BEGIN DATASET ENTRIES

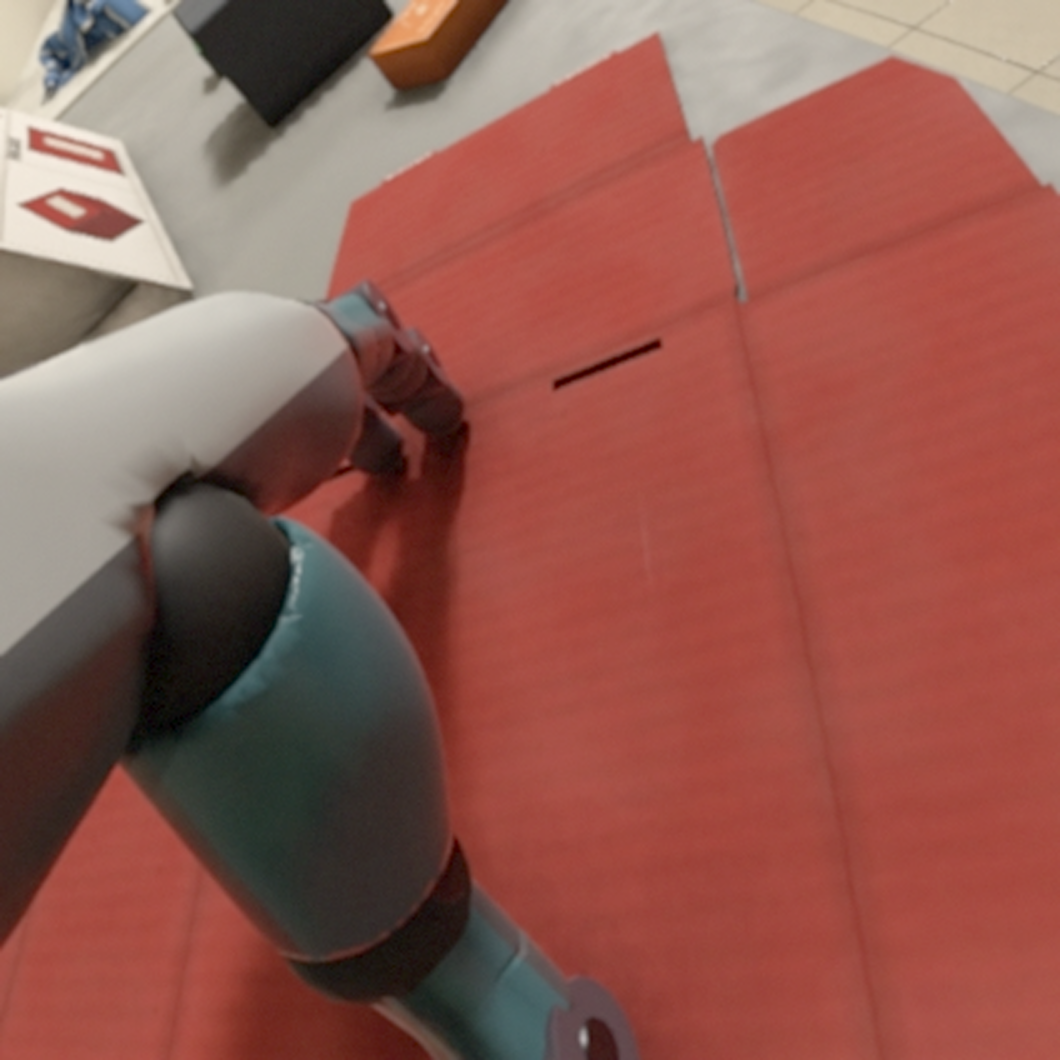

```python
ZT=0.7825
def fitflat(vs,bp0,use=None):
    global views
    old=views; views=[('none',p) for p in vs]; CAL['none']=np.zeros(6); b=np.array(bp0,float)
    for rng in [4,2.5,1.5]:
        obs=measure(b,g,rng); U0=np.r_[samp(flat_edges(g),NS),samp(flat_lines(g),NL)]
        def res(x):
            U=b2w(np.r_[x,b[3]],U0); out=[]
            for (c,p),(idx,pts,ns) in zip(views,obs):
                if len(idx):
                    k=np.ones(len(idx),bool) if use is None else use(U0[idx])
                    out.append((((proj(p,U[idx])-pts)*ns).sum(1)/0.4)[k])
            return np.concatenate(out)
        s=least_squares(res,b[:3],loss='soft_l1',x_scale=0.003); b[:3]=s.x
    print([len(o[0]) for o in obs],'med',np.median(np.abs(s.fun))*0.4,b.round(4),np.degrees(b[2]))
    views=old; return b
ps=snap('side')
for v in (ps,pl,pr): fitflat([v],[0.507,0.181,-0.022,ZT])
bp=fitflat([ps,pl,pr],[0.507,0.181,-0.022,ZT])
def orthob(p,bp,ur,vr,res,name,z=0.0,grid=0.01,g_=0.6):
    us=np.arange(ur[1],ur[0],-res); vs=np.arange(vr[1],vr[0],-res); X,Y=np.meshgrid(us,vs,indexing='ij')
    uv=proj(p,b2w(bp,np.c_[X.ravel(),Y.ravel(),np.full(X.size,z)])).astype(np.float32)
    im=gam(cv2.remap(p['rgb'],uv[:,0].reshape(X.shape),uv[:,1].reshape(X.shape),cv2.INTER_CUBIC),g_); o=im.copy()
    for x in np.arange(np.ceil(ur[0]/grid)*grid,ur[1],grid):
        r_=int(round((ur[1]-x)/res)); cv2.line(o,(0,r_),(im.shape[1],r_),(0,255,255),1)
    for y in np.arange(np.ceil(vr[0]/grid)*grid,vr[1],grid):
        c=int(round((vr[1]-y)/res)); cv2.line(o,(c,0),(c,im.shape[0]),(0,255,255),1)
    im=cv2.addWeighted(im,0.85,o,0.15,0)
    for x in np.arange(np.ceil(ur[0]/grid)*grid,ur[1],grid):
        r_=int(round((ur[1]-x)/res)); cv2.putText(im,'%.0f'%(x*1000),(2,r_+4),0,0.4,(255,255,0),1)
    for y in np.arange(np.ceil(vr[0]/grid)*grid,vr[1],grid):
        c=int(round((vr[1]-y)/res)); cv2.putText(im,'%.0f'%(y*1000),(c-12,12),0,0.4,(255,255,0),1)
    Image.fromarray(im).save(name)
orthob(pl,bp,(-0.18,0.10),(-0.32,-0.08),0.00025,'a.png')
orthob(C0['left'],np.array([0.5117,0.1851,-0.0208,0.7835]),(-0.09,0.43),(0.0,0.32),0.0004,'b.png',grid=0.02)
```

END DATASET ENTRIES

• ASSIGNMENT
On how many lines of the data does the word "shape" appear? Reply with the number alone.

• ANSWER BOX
3